“Promises, promises”: Micheline Bernard’s theatrical Everest

The Quebec adaptation of Douglas Maxwell’s “Promises, Promises” is a bit like love at first sight. Between an author and an actress, between a director and a text, between the public and a character. The monologue first presented in Montreal has already earned Micheline Bernard a Critics Award in 2017. Now that the adventure continues for two weeks at La Bordée and on tour.

S e-described “girl gang” Micheline Bernard was never tempted to go solo theater. It took a Scottish playwright to persuade her to dive. It happened at La Licorne four years ago, when a cultural exchange gave her the opportunity to participate in a public reading of a text by Douglas Maxwell, A respectable widow learns vulgarity . Conquered by the performance of the actress, the author imagined it in another character of her own, Miss Maggie Brodie, in the heart of the monologue Promises, Promised , created in Glasgow in 2010. He entrusted her with the text … Et ç was the beginning of a great adventure for the one that marked the youth of a whole generation with its role of Jocelyne inHell Radio .

“It’s funny, he said to me:” It has nothing to do with the character of A Respectable Widow … , but I have the impression that you could do the monologue “. I do not know how he saw this, “observes the actress humbly before being interrupted by the director Denis Bernard, throwing what he sees as obvious:” In fact, he saw the actress. That’s all.”

Exorcism at school

Translated by Maryse Warda, Promises, Promises brings the viewer to a London primary school, where a recently retired teacher returns to the position of deputy. Strong in character and described as “indignant”, she will meet Rosie, a Somali girl “who makes selective mutism.” Having more in common than we perceive at first glance, the teacher and his student will forge links, while the authorities take surprising measures to get the child out of his silence.

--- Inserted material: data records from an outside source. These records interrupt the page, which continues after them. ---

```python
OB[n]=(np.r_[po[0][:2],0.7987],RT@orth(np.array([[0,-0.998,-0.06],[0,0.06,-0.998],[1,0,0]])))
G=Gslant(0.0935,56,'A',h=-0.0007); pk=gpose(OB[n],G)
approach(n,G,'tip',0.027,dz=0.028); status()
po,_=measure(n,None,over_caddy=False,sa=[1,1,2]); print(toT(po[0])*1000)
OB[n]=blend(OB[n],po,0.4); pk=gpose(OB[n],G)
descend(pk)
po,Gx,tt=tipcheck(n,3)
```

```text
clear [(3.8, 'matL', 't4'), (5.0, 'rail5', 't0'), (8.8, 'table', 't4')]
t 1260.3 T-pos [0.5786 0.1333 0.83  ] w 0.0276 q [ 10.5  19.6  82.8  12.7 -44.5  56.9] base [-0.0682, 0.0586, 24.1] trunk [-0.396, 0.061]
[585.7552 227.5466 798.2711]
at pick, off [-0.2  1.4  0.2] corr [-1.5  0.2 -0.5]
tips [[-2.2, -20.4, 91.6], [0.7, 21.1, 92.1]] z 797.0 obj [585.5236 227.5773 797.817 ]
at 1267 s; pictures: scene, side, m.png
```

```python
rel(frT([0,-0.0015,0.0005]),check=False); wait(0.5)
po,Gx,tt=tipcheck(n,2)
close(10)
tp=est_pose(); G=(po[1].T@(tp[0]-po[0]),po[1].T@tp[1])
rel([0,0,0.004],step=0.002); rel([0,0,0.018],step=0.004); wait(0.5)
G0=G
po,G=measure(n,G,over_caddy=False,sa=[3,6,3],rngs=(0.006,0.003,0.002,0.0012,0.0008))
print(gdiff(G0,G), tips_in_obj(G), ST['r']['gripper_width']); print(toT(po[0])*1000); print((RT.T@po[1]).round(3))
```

“The director warns Miss Brodie that there is an exorcism that will be done in the classroom,” says Micheline Bernard. The monologue is very well written because the narrative frame goes beyond that at a given moment. The narrative frame is strong. This six-year-old girl comes to snatch Maggie, who will take her under his wing. She will want to take care of her, protect her. Which probably never happened to her. She gives herself this mandate, she makes him a promise that she will keep, even if it is very radical. ”

If the premise of the piece seems surreal, it is nevertheless inspired by a real fact, lived by a friend Douglas Maxwell’s teacher. It serves as a starting point for a thriller-like story, says Micheline Bernard, in which his ruthless freelance character will be revealed little by little.

“It allows us to get a portrait of a woman who is both from another era and our time,” adds Denis Bernard. She lives with a certain lag that is not just cultural. It comes with more suffering, scarification, wounds she has been dragging since her early childhood. She could have been silent herself, Miss Brodie. Here she meets this girl in her class. We are in the era of reasonable accommodation, we are in the era of secularism in schools. There is something very current in the speech. ”

A vocation

At the end of the line (the umpteenth winter storm had forced them to cancel their trip to Quebec City), the two accomplices who are also cousins ​​are relaunching and outbidding. Obviously, this Miss Brodie made them live a whole theatrical experience. The actress and the director are also looking forward to reconnecting with her for a third series of performances.

“It’s a magnificent character,” confirms Micheline Bernard. And a solo role that came with a lot of challenges, she adds.

“It’s very lonely and I’m not a loner,” she says. At the same time, I have in my hands a text that I am so happy to wear, to pass. I find that my job as an actress becomes a vocation when I do this text. I spend something that for me is extremely important. Otherwise, I would never have been able to do that. I would have said no to the idea of ​​doing a monologue to make a monologue. ”

The actress says she jumped in the text Promises, promises with a certain naivety. “In the sense that I did not know I was going to take six months to memorize it,” she says. At the same time, it was a privilege to be with Denis. It had been a long time since we had worked together. And it was nice to have my director almost to myself! ”

He says he worked on the bond of intimacy that develops between the public and the character over this tete-a-tete. And he invites viewers to seize the opportunity to see a “magnificent” actress performance.

“There are performers who are able to climb Everest. It’s not easy, it’s not easy. And not all of the performers are dressed for that. It’s unfair, it’s cruel, but it’s a reality. Douglas Maxwell acknowledged a fact: we are in the presence of an actress who is able to climb Everest. We worked, that’s for sure. But we were equipped to get to that. There is no false modesty here. I worked the meeting between a character and the audience. But it’s also a meeting between the audience and an actress. Something is happening. I worked a lot on the direct and candid report. In this sense, the viewer comes out completely shaken … ”

The room Promises, Promises is presented in the Bordered March 26 to April 5, April 10 at the Theater Section of Saguenay and April 12 and 13 at Théâtre du Bic.